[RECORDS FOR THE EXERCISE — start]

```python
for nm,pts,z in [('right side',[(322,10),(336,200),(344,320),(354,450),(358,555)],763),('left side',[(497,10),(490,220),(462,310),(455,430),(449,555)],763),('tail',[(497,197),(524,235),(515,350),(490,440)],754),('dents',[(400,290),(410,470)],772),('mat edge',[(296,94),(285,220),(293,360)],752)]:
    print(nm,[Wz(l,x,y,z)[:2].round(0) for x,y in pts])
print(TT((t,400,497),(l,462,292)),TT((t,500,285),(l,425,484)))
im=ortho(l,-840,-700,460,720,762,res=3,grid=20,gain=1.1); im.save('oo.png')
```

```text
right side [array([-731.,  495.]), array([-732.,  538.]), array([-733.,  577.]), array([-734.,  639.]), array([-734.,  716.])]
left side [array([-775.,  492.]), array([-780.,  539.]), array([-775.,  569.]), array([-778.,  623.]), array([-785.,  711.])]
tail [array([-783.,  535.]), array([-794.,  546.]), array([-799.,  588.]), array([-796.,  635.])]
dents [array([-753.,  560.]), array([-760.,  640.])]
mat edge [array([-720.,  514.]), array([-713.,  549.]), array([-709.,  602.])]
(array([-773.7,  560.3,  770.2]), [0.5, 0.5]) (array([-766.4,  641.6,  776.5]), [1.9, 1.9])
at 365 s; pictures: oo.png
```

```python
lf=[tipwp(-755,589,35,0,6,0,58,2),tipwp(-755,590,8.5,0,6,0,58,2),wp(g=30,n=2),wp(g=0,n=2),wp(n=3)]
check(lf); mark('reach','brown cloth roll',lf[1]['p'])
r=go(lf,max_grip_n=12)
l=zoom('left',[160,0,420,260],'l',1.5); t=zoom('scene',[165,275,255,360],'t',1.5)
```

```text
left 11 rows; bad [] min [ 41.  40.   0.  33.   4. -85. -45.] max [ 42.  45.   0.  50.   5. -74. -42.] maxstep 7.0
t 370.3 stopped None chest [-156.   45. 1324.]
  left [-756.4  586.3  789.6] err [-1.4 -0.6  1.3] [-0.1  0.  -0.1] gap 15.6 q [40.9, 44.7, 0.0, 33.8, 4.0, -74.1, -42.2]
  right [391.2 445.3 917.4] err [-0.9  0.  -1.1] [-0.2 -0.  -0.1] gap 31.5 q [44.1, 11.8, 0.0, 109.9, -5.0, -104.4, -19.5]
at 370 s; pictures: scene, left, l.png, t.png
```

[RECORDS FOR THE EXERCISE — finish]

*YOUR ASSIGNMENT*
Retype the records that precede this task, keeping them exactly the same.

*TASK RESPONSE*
```python
for nm,pts,z in [('right side',[(322,10),(336,200),(344,320),(354,450),(358,555)],763),('left side',[(497,10),(490,220),(462,310),(455,430),(449,555)],763),('tail',[(497,197),(524,235),(515,350),(490,440)],754),('dents',[(400,290),(410,470)],772),('mat edge',[(296,94),(285,220),(293,360)],752)]:
    print(nm,[Wz(l,x,y,z)[:2].round(0) for x,y in pts])
print(TT((t,400,497),(l,462,292)),TT((t,500,285),(l,425,484)))
im=ortho(l,-840,-700,460,720,762,res=3,grid=20,gain=1.1); im.save('oo.png')
```

```text
right side [array([-731.,  495.]), array([-732.,  538.]), array([-733.,  577.]), array([-734.,  639.]), array([-734.,  716.])]
left side [array([-775.,  492.]), array([-780.,  539.]), array([-775.,  569.]), array([-778.,  623.]), array([-785.,  711.])]
tail [array([-783.,  535.]), array([-794.,  546.]), array([-799.,  588.]), array([-796.,  635.])]
dents [array([-753.,  560.]), array([-760.,  640.])]
mat edge [array([-720.,  514.]), array([-713.,  549.]), array([-709.,  602.])]
(array([-773.7,  560.3,  770.2]), [0.5, 0.5]) (array([-766.4,  641.6,  776.5]), [1.9, 1.9])
at 365 s; pictures: oo.png
```

```python
lf=[tipwp(-755,589,35,0,6,0,58,2),tipwp(-755,590,8.5,0,6,0,58,2),wp(g=30,n=2),wp(g=0,n=2),wp(n=3)]
check(lf); mark('reach','brown cloth roll',lf[1]['p'])
r=go(lf,max_grip_n=12)
l=zoom('left',[160,0,420,260],'l',1.5); t=zoom('scene',[165,275,255,360],'t',1.5)
```

```text
left 11 rows; bad [] min [ 41.  40.   0.  33.   4. -85. -45.] max [ 42.  45.   0.  50.   5. -74. -42.] maxstep 7.0
t 370.3 stopped None chest [-156.   45. 1324.]
  left [-756.4  586.3  789.6] err [-1.4 -0.6  1.3] [-0.1  0.  -0.1] gap 15.6 q [40.9, 44.7, 0.0, 33.8, 4.0, -74.1, -42.2]
  right [391.2 445.3 917.4] err [-0.9  0.  -1.1] [-0.2 -0.  -0.1] gap 31.5 q [44.1, 11.8, 0.0, 109.9, -5.0, -104.4, -19.5]
at 370 s; pictures: scene, left, l.png, t.png
```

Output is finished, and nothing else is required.